ちょうど YMO が大活躍をしていたころ、MIDI 規格がまとまった直後ぐらいで、パーソナルなコンピュータで音楽をするというと、せいぜいコンピュータやシーケンサにあらかじめ音楽のデータを打ち込んでおいてシンセサイザーを鳴らして、人間がそれに合わせて演奏するというのが時代の最先端でした。
もちろん、自動作曲とか自動伴奏も研究されていましたけど、あくまで論理的な実験のレベル。人間が聞いて納得できるような楽曲を機械が作るなんていうことは夢みたいな話でした。
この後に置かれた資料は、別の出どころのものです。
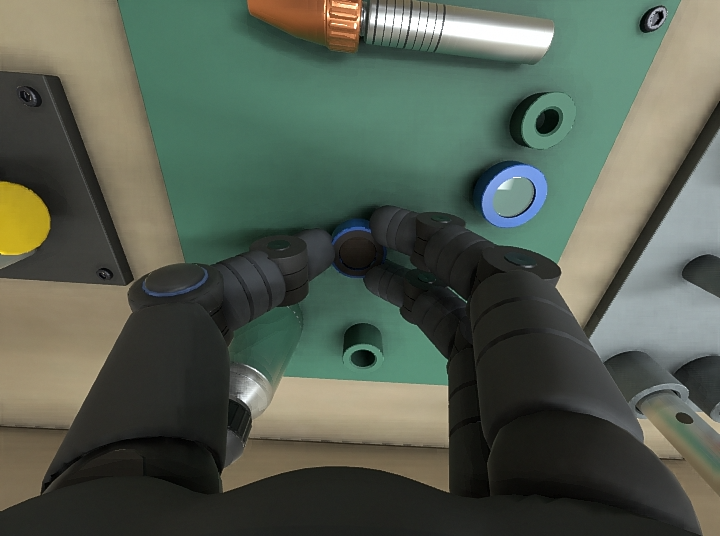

で、そのデモのプログラム。もう時効だろうから暴露すると、NECさんからいただいた依頼は、あらかじめあちこちの演歌から1小節ずつぐらい切り貼りして人間が作っておいたメロディを、いかにもその場で機械が自動作曲して演奏したかのように見せてくれ、というものでした。
クロック 4MHz の Z80 に RAM 16KB で、外部記憶は 1200 bps のカセットテープという程度の機械にまともな自動作曲なんて芸当ができるわけないのはちょっと考えれば分かりそうなものですけど、こんなインチキなデモで「コンピュータってすごいでしょ」って思ってもらえた、なんとも牧歌的な時代でした。
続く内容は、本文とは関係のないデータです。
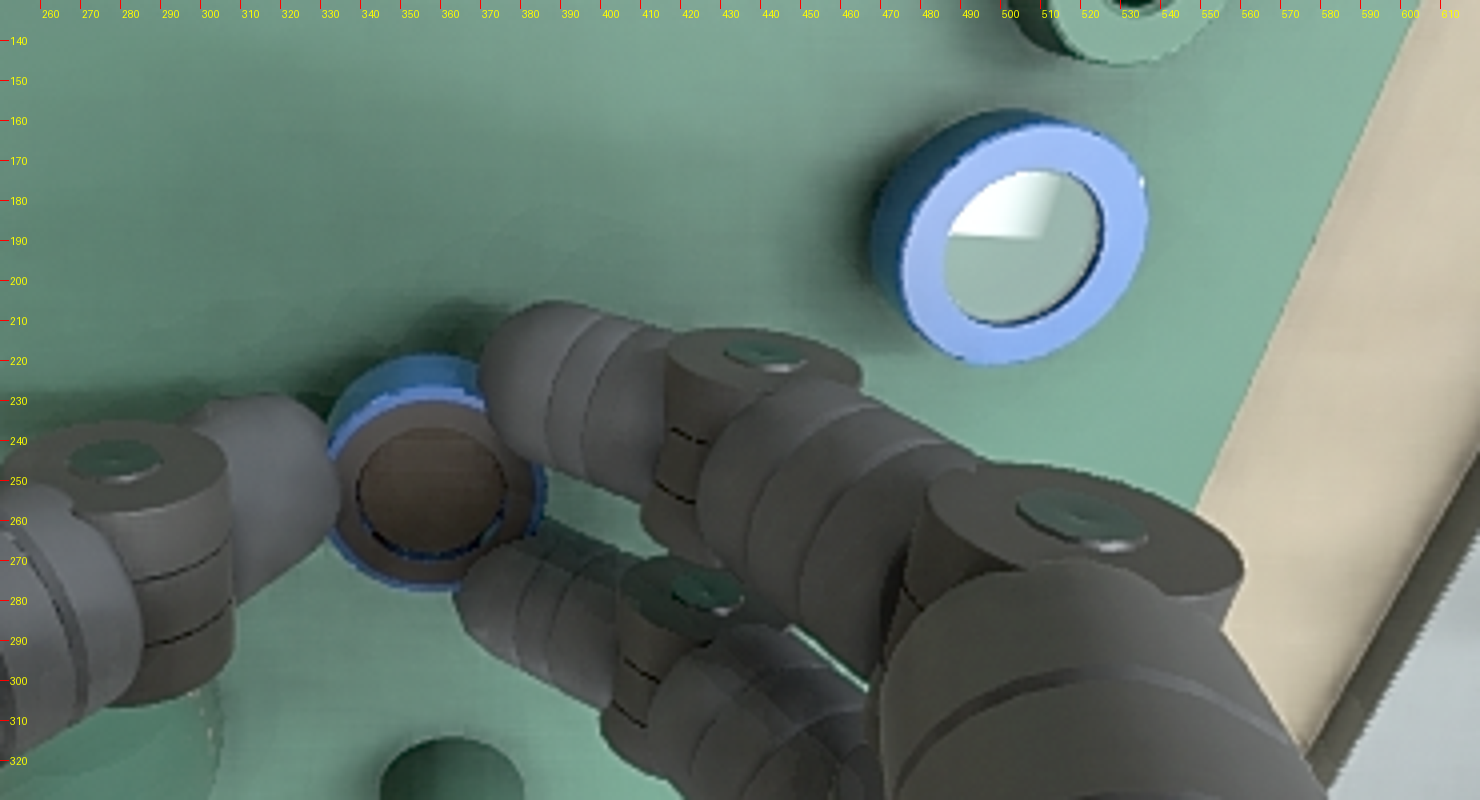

そんな時代から四半世紀で、機械に合わせて人間が演奏するんじゃなくて、人間がナマで歌ったものに、機械が1パスで伴奏を付けてくれる、しかも少なくとも爆笑できるぐらいまでには音楽的にもきちんとしたものを、ほぼリアルタイムに聞かせてくれるなんて、それも自宅にある普通の PC で、マウスの操作ができれば誰でも使えるなんて。これって、パソコンが横森良造さんの領域に近づいたってことだよ。
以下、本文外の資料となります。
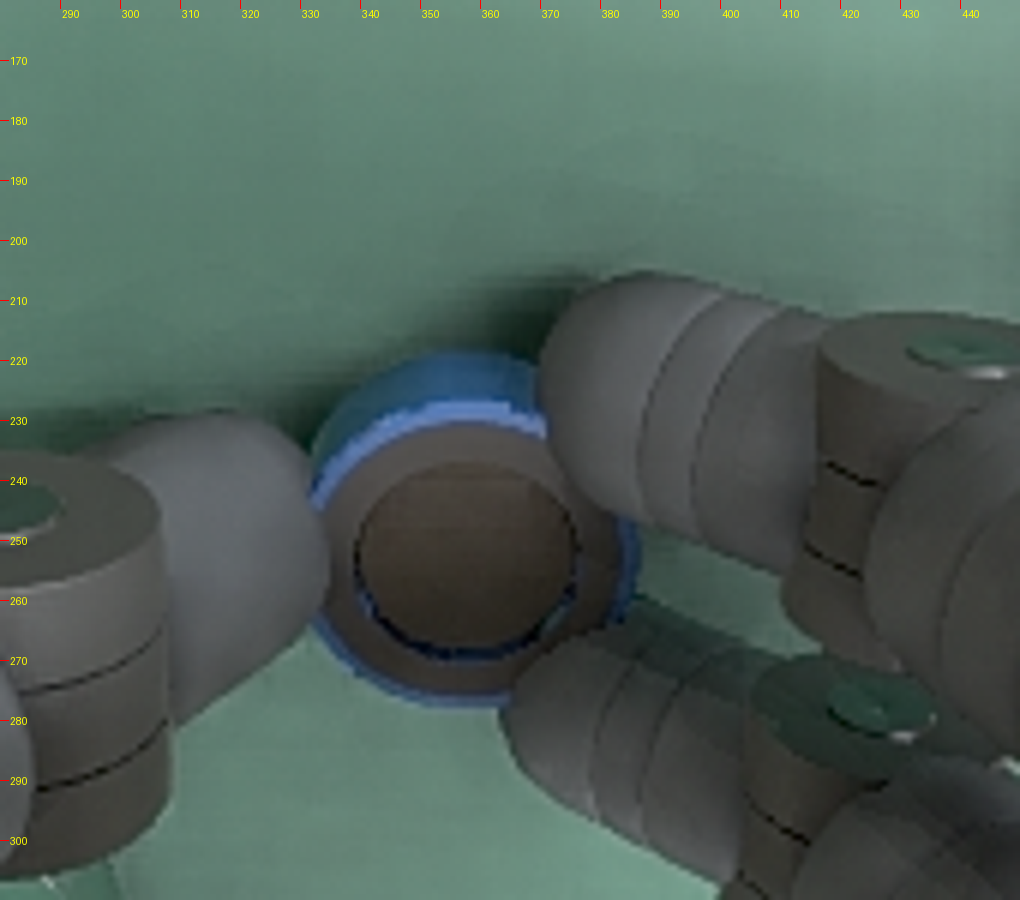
役に立つモノじゃないかもしれないけど、市場のニーズを調べてマーケティングしてないかもしれないけど、そんなのどうでもいいじゃない。
技術の進歩ってこういうものだと思いますよ。

コメント

名ばかり管理職さんのコメント:

1981年秋に私が受験生をしていたころ、
ひぐちさんはそのような「お仕事」を
すでにやっていたんだ。ということを
再認識しました。
「横森良造さん」を知らない世代には
横森良造さんのすごさがよく伝わらない
かもしれません。
2009/2/6 12:33

樋口 理さんのコメント:

いや。「私は年を食ってます」ということ以上の意味はないわけです。

しかし、そうか。横森良造さんのすごさは、伝わりにくいですか。でも、この文脈であの人に匹敵する適切な比喩が思い当たらないなあ。横森先生は神だなあ。